Monday, March 19, 2018

Photographs: Training on Landing Crafts (12).

H.M.S. Quebec at Inveraray and More

"You take the high road, and I'll take the low road."
It's a long way to Inveraray. G. Harrison 2014


In the spring of 1942 the first Canadian volunteers in Combined Operations likely arrived by train in Tarbet (northwest Scotland), disembarked onto a busy platform, then hopped onto waiting lorries in order to travel the last several miles to H.M.S. Quebec on winding roads (above). There is no train to Inveraray to this day, only a newer, less-twisty highway (the high road, upper left above).

The train stops at Tarbet to this day. Photo 2014.

 Tarbet's solid platform awaits modern-day visitors. Photo 2014.
Have a car waiting. No rail line to Inveraray.

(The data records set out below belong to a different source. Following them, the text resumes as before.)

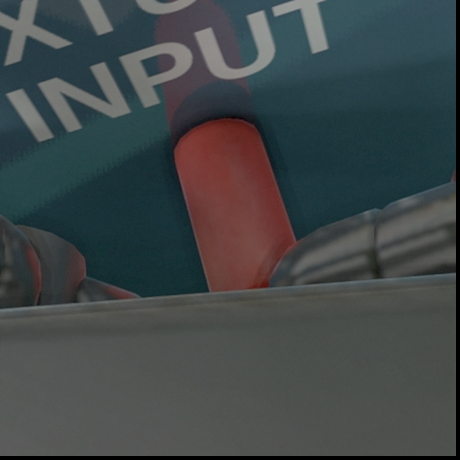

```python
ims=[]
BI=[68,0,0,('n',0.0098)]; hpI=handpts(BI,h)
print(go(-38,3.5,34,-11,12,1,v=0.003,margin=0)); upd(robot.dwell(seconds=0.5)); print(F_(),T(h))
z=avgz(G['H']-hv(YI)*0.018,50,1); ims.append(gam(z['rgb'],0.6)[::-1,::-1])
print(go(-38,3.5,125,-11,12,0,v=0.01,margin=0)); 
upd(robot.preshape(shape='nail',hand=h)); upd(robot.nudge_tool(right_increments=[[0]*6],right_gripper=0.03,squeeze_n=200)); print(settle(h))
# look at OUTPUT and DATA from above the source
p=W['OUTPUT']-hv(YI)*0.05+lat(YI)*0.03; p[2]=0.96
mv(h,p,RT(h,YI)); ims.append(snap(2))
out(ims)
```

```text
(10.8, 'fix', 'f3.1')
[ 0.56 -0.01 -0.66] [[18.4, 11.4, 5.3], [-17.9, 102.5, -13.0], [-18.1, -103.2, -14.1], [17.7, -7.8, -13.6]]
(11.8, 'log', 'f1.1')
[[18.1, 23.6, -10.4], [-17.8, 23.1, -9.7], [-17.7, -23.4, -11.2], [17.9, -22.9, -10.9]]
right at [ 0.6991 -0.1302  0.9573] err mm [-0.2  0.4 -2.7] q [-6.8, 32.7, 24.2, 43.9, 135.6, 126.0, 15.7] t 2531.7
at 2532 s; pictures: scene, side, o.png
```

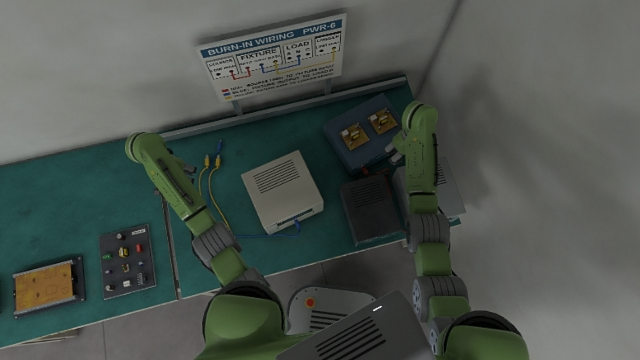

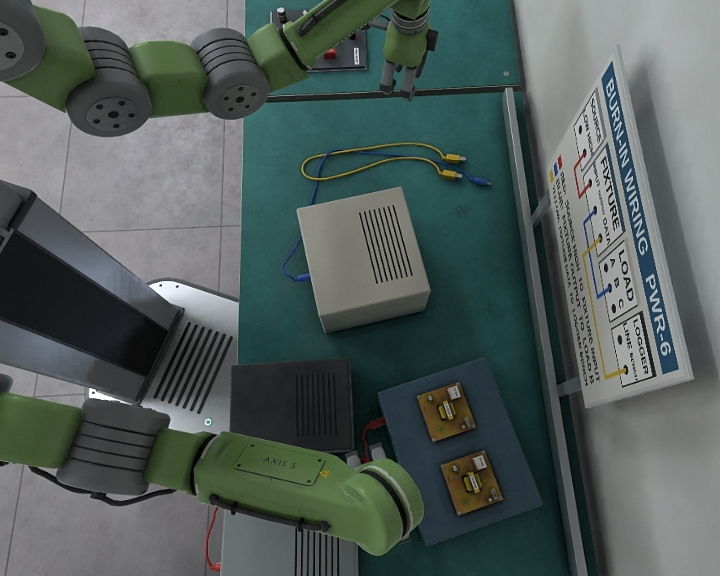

Once there, after being assigned to cabins, they began handling ALCs and LCMs on Loch Fyne.

Their former drill hall is now a reception centre at a caravan park and nearby stands a lovely memorial to the service of the many 1000s of servicemen and women (including Canadians) who passed through the gates at H.M.S. Quebec, the No. 1 Combined Training Centre (with a link in its name to Canadian military history). 

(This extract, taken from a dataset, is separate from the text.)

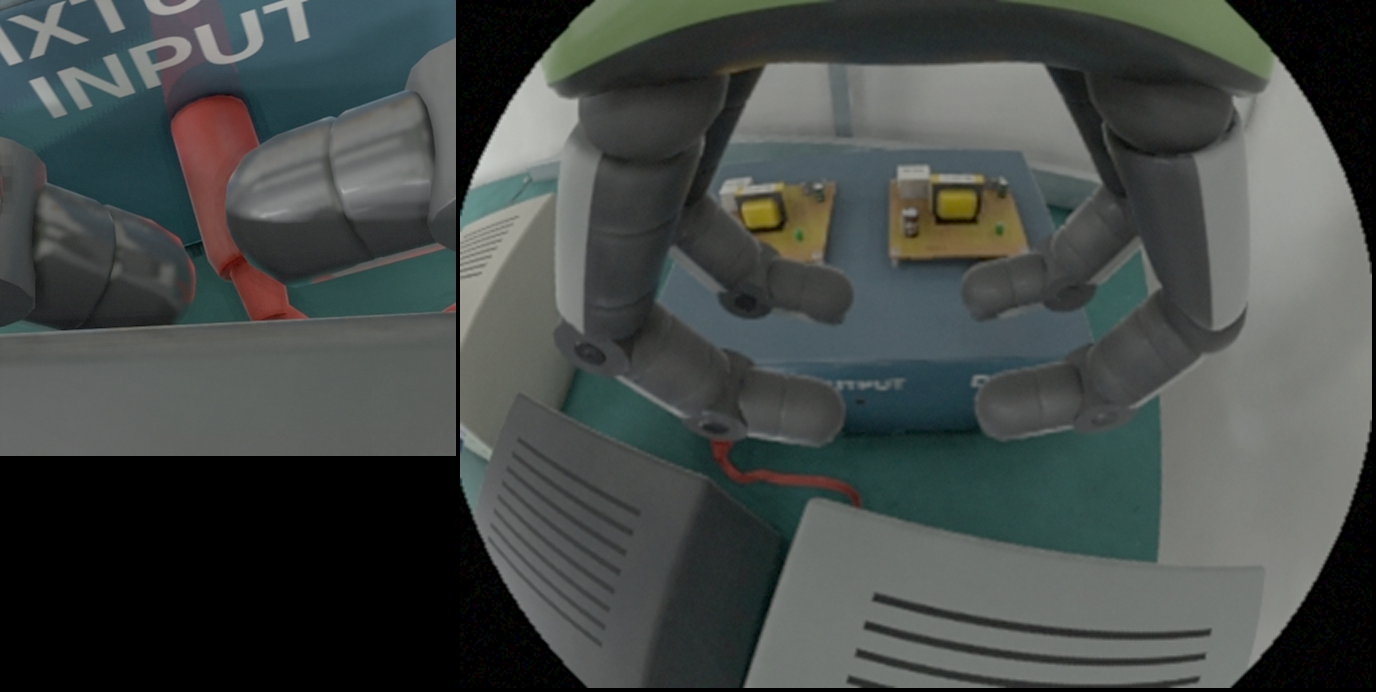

Below the Combined Ops insignia one reads the following:

Inveraray was No. 1
Combined Training Centre 1940 - 1945.

Its purpose was to train Navy, Army and R.A.F.
personnel in assaults and landings.

Several camps were situated
on the shores of Loch Fyne.

This was H.M.S. Quebec, the Navy Base.

During the war years many famous leaders visited 
including King George VI, Winston Churchill
Lord Louis Mountbatten and
King Haakon and Crown Prince Olav of Norway.

250,000 British, American, Canadians,
Free French, Polish and Norwegians all trained here.

 Missing is Reggio Di Calabria, Operation Baytown,
Invasion of Italy 1943 (in Editor's opinion).

Most of the photographs presented in this post relate to landing craft as seen on Loch Fyne near Inveraray, Scotland, and some veterans' stories related to that camp are also listed.

The last few focus on other training camps in the U.K.

Most of the photographs and captions that follow concerning landing crafts and training camps are located - with thousands of other useful topics and millions of photographs - at Search Our Collections at Imperial War Museum (IWM).

Please visit IWM at your leisure and if you locate more information about Combined Operations camps and landing craft training, please inform me in the comment section below.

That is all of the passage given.